Is higher education regaining its sanity?
With a growing list of colleges and universities returning to ideological neutrality policies, many are optimistic about the future of higher education. Especially with the Trump administration’s legal action against universities that have aided and abetted progressive antisemitism, crackdowns on gender ideology and pediatric gender medicine, and revocation of grants that go toward ideologically oriented research, there is reason to believe that universities stand to materially benefit from shifting away from leftist ideology. As I myself have argued in the past, many university administrators and professors themselves were secretly sick of radicalism destroying their institutions, and are silently thanking the Trump administration for giving them an excuse to disregard the opinions of deranged activists and shift their focus once again toward teaching and research.
And yet, a recent episode at Washington State University’s medical school suggests caution at being too optimistic. After offering several accredited continuing medical education (CME) courses that were developed by the Society for Evidence Based Gender Medicine, a group that opposes the medical mutilation of those struggling with gender dysphoria, WSU was forced to suspend those courses by the Accreditation Council for Continuing Medical Education, or risk losing its accreditation for CME.
ACCME-accredited courses are required for physicians to maintain their licensure, so if WSU were to keep promoting SEGM’s courses against the ACCME’s mandate, no physician would take them. The ACCME left WSU with no choice.
Even worse, the ACCME bullied WSU into submission before it even carried out or concluded an investigation into the SEGM curriculum, in a move the New York Sun called “extraordinary.”
As far as opposition to the ideological capture of institutions is concerned, this episode is two steps forward, one step back.
Let’s start with the two steps forward. Five years ago, as basically every mainstream institution kowtowed to progressive activists and fell in line with every one of their demands, not daring to question any of their causes, it would have been entirely unthinkable for a medical college, let alone one as big as WSU, to even attempt to use SEGM’s curriculum. But today, after the work of countless journalists, medical professionals, lawyers, whistleblowers, and, most of all, detransitioners, at least there is a fight within and between mainstream institutions over the validity of gender medicine and leftist ideology as a whole.
Of course, as the ACCME’s clampdown shows, that fight has yet to be won—there’s that one step back. But that there is a fight at all shows cracks in a censorship regime that once seemed unbreakable and allows for legitimate discourse in which the truth has a shot of prevailing.

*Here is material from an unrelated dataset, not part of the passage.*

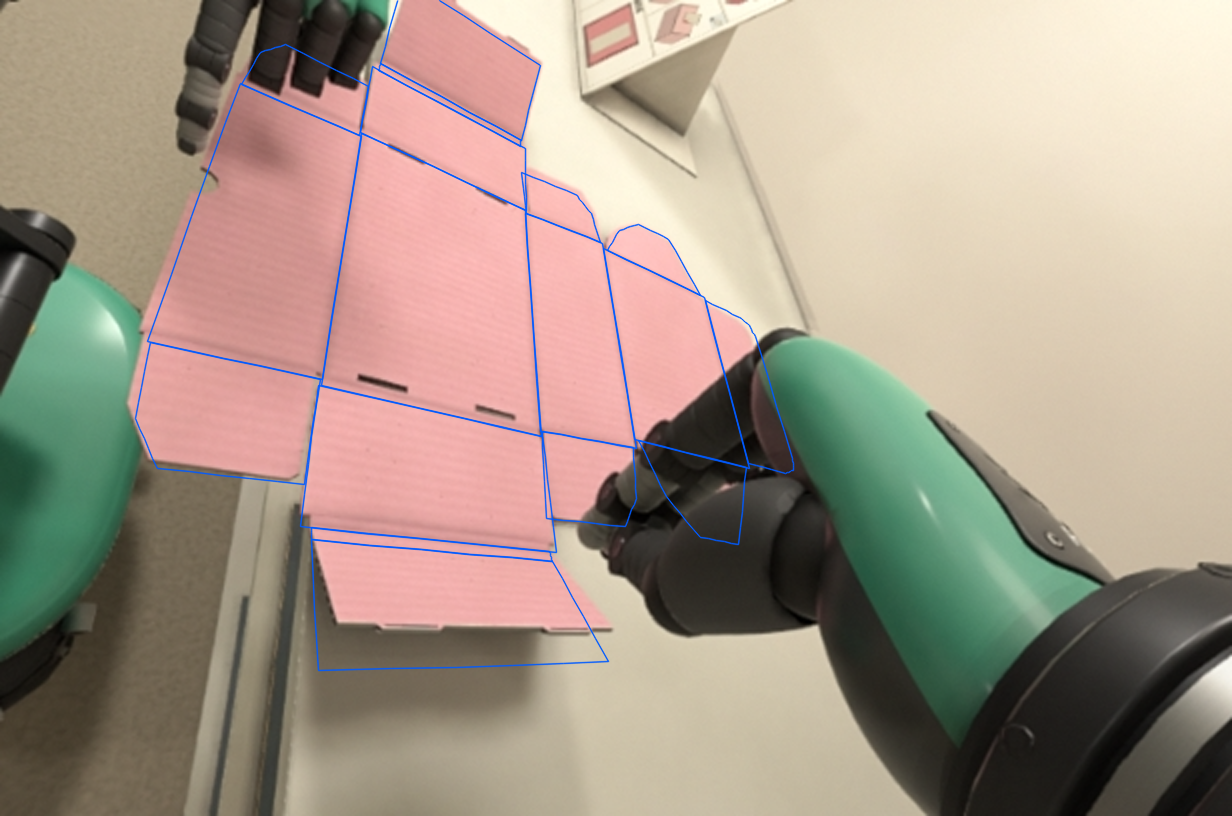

There is a bigger lesson from this story, though, which is that those at universities who do the actual work of teaching, research, and, in this case, medicine, are often at odds with the bureaucrats who are able to control them via administrative red tape, including licensure requirements. The physicians who staff medical schools like WSU’s generally spend time both in clinic and with students as part of their jobs, giving them the sort of perspective that licensing bureaucrats sitting in office jobs necessarily lack.
The former might have seen the medical harms of gender medicine firsthand, or noticed how the ideological poison in medical schools affects their students, leading them to consider alternative perspectives like SEGM’s. The latter, on the other hand, are removed from this direct experience, and are far more likely to have the luxury to stew in ideology without understanding what it leads to, and are far more likely to spend their time in the company of activists whose interests are actively detrimental to medicine, education, and American society at large.

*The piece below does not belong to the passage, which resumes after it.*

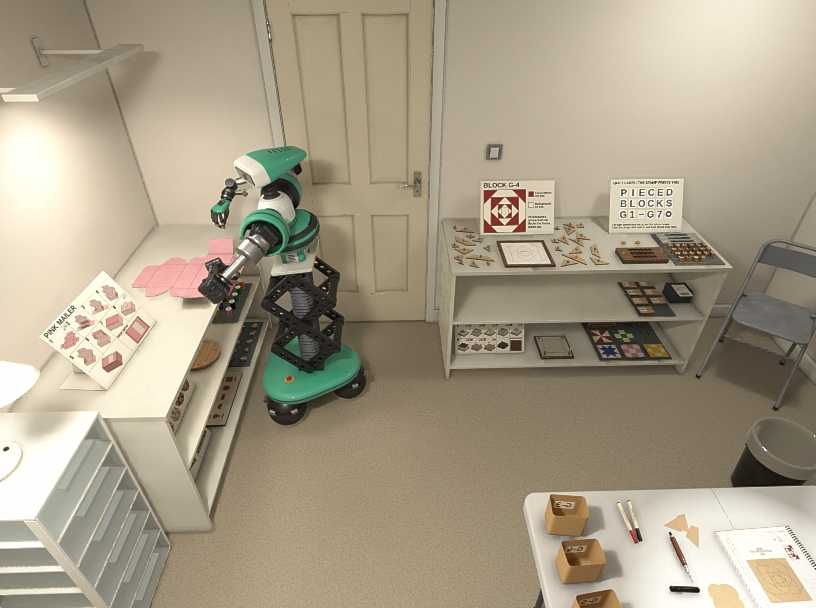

But because of the way the medical licensure system is set up, do-nothing cartels control the do-something physicians who have to confront the day-to-day realities of patient care and medical education.
While this case is specific to medicine, the broader problem of licensure requirements being subject to the whims of progressive activists affects nearly every aspect of American education, from preschool through PhD programs: ideologically motivated cartels control teacher licensure as well as university accreditation, entrenching today’s ideological problems into the very fabric of our institutions.
If higher education is truly to have a renaissance, one in which teaching and research take precedence over ideology, we won’t just need to confront the professors and administrators, who, for all their flaws, do real work and are often more amenable to change than they seem to be due to self-censorship. Indeed, we will need to confront all the licensing bureaucracies that get in the way of education, by disempowering the current licensing regime, by limiting licensure requirements as much as possible, and by creating genuinely independent accreditors for cases in which licensure is truly necessary.